Is Medium a Useful Publishing Platform for Me?

Is Medium a Useful Publishing Platform for Me?Recently I joined Medium. Medium is a social blogging site that gets its name because it has no problem with people posting content that is only medium length. Evan Williams and Biz Stone co-founded Twitter, and later founded Medium in 2012 as a place for posts longer than those  allowed on Twitter, but not as long as most blog posts.

The site promotes itself as a publishing platform where opinions and stories count more than how many views you get. You can publish content you are passionate about and encourage people to comment on it. Controversy might even invite more interaction.  Posting your words and images is very simple. So what’s not to love? There is no direct monetary reward for your posts.

So why do people publish on Medium? To be read and to interact and, perhaps, to demonstrate their authority on certain subjects so that people may be interested in reading work they publish elsewhere.

Medium has some features other sites do not have. An example is that you can highlight favorite lines of a post to share with others. Your profile page also looks different those on most other sites, which tend to list your own work exclusively. Here’s what my Medium profile looks like. I chose one of my posts (one that used to be on Bubblews long ago) to feature at the top. Other posts are listed in the order in which I posted them on Medium. You will also see that comments I have made on the posts of others are there, as well as posts I have “liked.” Each comment you make on the post of another can becomes a new post for you that you can edit and write more about later. Each post on Medium tells readers at the top how long it should take to read.

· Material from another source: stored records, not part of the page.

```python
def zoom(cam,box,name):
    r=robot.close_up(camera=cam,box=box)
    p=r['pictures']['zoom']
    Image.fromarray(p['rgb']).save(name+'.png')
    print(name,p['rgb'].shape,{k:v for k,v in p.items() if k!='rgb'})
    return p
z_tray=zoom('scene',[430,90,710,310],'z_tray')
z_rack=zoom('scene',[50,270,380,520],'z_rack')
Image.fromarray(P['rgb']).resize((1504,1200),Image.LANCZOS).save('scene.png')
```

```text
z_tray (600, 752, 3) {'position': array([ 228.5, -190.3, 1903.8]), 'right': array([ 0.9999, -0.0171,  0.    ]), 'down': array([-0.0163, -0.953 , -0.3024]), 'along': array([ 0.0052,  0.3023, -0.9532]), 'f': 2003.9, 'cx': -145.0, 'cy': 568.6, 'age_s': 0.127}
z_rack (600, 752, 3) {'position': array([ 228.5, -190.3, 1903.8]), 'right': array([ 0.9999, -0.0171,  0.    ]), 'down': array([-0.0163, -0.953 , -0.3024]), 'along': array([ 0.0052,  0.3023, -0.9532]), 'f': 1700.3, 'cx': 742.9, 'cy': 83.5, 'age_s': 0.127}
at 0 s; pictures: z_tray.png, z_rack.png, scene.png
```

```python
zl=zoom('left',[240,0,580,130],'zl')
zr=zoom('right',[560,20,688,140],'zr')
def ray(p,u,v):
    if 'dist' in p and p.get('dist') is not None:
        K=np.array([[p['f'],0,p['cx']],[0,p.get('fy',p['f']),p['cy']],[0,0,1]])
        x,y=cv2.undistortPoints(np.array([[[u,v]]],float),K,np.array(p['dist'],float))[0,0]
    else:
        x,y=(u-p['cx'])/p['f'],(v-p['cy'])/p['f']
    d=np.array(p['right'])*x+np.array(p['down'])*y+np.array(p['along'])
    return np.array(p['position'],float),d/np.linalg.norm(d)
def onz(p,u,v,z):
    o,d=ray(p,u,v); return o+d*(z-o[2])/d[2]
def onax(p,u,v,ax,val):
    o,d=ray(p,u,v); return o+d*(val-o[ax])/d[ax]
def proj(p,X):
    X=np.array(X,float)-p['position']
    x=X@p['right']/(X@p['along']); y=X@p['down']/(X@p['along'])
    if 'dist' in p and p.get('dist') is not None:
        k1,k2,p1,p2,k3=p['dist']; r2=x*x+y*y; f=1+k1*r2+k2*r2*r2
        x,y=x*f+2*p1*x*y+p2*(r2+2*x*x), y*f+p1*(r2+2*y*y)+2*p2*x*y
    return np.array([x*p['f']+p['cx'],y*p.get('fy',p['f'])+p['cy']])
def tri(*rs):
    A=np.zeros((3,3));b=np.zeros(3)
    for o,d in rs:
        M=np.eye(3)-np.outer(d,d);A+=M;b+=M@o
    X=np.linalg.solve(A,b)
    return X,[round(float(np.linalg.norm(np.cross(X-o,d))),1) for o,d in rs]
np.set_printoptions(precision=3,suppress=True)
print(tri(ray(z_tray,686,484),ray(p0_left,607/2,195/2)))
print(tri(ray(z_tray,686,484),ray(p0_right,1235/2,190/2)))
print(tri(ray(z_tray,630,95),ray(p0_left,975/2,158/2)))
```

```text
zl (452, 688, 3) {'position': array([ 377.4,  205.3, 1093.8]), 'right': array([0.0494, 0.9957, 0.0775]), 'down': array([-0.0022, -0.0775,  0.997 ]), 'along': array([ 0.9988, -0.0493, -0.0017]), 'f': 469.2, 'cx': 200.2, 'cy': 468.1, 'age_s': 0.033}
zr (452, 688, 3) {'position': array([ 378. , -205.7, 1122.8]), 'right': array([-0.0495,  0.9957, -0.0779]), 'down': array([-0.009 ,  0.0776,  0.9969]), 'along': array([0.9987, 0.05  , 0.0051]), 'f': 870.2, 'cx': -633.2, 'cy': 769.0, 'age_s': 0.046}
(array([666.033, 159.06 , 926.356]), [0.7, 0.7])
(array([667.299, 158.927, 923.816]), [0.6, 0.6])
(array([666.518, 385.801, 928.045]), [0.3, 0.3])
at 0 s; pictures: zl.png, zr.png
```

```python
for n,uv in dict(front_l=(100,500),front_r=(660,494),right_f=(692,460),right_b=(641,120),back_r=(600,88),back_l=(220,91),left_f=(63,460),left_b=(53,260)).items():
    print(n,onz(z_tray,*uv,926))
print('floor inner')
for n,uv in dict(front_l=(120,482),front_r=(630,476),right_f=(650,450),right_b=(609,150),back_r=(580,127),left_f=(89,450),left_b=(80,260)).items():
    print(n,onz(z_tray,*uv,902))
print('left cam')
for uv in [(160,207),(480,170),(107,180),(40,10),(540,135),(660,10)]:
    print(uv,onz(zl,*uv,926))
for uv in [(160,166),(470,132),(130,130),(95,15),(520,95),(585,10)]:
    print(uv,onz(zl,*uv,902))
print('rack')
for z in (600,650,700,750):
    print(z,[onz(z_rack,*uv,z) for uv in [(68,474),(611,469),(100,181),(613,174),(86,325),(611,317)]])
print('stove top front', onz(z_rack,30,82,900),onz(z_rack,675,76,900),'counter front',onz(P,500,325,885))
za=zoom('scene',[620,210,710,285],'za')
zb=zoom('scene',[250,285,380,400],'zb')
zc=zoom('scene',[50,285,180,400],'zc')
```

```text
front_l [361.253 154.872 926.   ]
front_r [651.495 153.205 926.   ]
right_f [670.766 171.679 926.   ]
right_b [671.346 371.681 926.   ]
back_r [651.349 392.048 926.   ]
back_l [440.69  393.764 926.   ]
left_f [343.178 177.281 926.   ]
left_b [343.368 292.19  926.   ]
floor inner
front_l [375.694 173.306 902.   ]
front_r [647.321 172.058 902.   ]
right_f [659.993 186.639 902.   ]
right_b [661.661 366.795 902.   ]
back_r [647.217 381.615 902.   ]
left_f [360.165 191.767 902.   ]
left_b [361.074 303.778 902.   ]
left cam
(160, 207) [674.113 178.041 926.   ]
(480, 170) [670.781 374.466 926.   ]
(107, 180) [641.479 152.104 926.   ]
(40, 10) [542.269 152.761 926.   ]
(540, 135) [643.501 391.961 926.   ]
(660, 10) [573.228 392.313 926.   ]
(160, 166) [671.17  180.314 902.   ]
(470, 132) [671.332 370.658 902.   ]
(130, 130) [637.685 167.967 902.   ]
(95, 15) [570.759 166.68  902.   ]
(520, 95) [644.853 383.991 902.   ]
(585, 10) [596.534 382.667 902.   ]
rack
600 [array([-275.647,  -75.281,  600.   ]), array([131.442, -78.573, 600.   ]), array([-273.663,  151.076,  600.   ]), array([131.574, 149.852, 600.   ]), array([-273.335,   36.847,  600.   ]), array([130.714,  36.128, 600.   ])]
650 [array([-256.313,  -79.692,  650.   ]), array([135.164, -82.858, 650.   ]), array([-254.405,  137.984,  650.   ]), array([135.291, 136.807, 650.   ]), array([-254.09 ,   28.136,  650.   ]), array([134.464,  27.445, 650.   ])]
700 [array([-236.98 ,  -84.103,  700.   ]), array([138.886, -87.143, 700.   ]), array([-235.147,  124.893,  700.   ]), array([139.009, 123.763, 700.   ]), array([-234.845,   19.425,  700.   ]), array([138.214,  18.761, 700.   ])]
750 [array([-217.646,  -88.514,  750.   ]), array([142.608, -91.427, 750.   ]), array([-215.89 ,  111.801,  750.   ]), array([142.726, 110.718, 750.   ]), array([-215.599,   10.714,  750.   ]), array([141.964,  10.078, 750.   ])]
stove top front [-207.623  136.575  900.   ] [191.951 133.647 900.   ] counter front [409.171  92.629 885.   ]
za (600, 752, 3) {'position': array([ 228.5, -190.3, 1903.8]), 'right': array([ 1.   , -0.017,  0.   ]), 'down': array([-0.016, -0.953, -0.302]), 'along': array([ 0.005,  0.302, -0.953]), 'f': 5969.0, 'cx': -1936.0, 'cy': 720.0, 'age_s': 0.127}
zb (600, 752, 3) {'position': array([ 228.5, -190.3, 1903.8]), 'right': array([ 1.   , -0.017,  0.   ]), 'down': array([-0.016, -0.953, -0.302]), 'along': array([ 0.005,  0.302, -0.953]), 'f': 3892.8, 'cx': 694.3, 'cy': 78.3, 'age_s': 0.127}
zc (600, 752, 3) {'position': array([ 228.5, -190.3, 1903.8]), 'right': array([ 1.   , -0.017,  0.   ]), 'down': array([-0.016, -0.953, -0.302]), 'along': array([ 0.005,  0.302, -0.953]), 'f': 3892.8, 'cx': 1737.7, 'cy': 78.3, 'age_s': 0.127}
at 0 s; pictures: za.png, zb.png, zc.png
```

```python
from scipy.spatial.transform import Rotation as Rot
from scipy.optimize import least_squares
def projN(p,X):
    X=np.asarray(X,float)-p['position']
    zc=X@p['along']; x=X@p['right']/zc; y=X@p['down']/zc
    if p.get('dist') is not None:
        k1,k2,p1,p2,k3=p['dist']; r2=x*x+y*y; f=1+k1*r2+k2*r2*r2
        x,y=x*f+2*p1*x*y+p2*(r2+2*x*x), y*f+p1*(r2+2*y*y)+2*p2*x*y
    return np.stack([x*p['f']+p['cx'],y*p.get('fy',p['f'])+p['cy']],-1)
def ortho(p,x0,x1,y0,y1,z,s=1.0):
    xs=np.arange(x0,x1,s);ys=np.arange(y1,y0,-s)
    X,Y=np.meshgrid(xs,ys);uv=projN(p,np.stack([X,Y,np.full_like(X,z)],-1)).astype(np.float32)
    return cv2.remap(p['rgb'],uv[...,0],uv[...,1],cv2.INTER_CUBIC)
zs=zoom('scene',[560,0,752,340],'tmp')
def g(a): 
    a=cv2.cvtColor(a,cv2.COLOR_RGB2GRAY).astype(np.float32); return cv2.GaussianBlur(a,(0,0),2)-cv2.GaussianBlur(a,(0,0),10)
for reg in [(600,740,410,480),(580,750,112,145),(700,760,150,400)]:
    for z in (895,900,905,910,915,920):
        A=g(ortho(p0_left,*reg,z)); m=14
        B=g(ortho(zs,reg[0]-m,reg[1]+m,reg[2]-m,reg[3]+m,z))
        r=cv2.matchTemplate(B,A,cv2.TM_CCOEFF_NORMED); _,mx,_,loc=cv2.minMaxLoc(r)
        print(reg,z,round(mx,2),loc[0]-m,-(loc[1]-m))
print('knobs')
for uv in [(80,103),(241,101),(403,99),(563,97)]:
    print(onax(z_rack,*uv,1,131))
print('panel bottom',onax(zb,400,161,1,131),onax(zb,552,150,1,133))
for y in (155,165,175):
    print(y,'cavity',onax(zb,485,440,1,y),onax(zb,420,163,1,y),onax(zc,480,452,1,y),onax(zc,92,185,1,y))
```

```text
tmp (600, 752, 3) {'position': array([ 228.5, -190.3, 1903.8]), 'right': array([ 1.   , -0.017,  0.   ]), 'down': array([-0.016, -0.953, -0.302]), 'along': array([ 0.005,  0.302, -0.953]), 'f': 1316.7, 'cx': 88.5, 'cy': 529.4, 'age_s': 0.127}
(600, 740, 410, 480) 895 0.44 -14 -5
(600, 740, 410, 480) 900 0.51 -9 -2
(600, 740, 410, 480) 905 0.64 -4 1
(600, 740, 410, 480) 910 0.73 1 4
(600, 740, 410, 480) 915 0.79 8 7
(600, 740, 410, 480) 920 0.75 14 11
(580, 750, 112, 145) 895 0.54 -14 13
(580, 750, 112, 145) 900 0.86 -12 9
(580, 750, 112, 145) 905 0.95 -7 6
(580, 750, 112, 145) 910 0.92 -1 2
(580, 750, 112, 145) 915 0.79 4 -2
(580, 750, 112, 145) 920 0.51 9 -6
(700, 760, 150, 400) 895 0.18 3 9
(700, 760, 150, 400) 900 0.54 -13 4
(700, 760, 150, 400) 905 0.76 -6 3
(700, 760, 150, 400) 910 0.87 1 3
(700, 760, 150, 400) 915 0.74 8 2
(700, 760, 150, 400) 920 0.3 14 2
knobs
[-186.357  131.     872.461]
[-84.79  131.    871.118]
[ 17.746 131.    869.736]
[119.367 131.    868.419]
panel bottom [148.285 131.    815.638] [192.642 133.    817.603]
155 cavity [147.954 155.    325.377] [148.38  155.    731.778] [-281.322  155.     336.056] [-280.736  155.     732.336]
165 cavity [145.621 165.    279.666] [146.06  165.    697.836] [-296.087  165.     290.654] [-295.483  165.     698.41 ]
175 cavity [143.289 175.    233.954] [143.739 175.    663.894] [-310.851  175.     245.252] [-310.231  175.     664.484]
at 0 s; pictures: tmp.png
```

Another feature of Medium is that you can import posts from other sites. I  love this feature. It’s especially handy if you know a site you are posting to is about to close. I imported In Quest of the Blooming Almond Trees from Persona Paper. It is still also remains there. I tried several times to delete it and even emailed the site owners asking them to  delete it when it would not delete for me as other posts did. So far it’s still there. Medium doesn’t consider it duplicate content. If Persona Paper does, they might be finally motivated to delete it, since the site is closing anyway. Many people import some of their blogs posts to Medium, but there is still some disagreement about whether Google will penalize it as duplicate content on the site it came from. I’m not willing to risk it.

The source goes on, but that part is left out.